Anacithara goodingii

Scientific classification
- Kingdom: Animalia
- Phylum: Mollusca
- Class: Gastropoda
- Subclass: Caenogastropoda
- Order: Neogastropoda
- Superfamily: Conoidea
- Family: Horaiclavidae
- Genus: Anacithara
- Species: A. goodingii
- Binomial name: Anacithara goodingii (E. A. Smith, 1884)
- Synonyms: Pleurotoma (Mangilia) goodingii E. A. Smith, 1884 (original combination); Pleurotoma goodingii E. A. Smith, 1884 (original combination);

= Anacithara goodingii =

- Authority: (E. A. Smith, 1884)
- Synonyms: Pleurotoma (Mangilia) goodingii E. A. Smith, 1884 (original combination), Pleurotoma goodingii E. A. Smith, 1884 (original combination)

Species of gastropod

Anacithara goodingii is a species of sea snail, a marine gastropod mollusk in the family Horaiclavidae.

==Description==
The length of the acuminate-ovate, white shell attains 7.5 mm, its diameter 2 2/3 mm.
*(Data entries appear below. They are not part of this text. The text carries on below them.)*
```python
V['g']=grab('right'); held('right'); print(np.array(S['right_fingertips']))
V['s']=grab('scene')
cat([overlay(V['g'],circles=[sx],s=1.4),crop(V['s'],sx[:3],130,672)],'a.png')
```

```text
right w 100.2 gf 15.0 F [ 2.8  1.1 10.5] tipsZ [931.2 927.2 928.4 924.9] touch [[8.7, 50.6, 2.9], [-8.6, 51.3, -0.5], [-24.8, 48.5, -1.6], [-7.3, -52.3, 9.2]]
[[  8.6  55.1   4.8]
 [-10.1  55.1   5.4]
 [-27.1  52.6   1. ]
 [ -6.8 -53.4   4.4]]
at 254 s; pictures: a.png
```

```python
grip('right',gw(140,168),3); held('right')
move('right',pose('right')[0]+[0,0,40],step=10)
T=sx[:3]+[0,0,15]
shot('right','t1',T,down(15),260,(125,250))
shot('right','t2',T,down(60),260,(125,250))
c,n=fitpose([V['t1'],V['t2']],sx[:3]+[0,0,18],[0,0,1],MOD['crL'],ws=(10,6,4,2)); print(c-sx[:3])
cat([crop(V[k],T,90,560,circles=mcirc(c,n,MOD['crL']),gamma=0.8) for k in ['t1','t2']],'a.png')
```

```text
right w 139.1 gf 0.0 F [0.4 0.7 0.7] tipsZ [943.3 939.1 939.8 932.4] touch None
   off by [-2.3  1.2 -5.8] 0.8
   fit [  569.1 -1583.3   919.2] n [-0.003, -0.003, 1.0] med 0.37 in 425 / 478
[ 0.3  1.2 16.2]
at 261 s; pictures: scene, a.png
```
It contains 7 whorls. The aperture is narrow. The outer lip is thickened and slightly sinuate. The siphonal canal is short and narrow. The fine prominent plicate ribs (numbering 9–10) are continuous up the spire. The ribs are spirally marked with minute, dense striations.
The spiral row of reddish dots on the ribs, two on the upper whorls and three on the body whorl, are the principal distinctive characters of this species.

==Distribution==
This marine species is endemic to New Zealand and occurs off Ninety Mile Beach, North Island.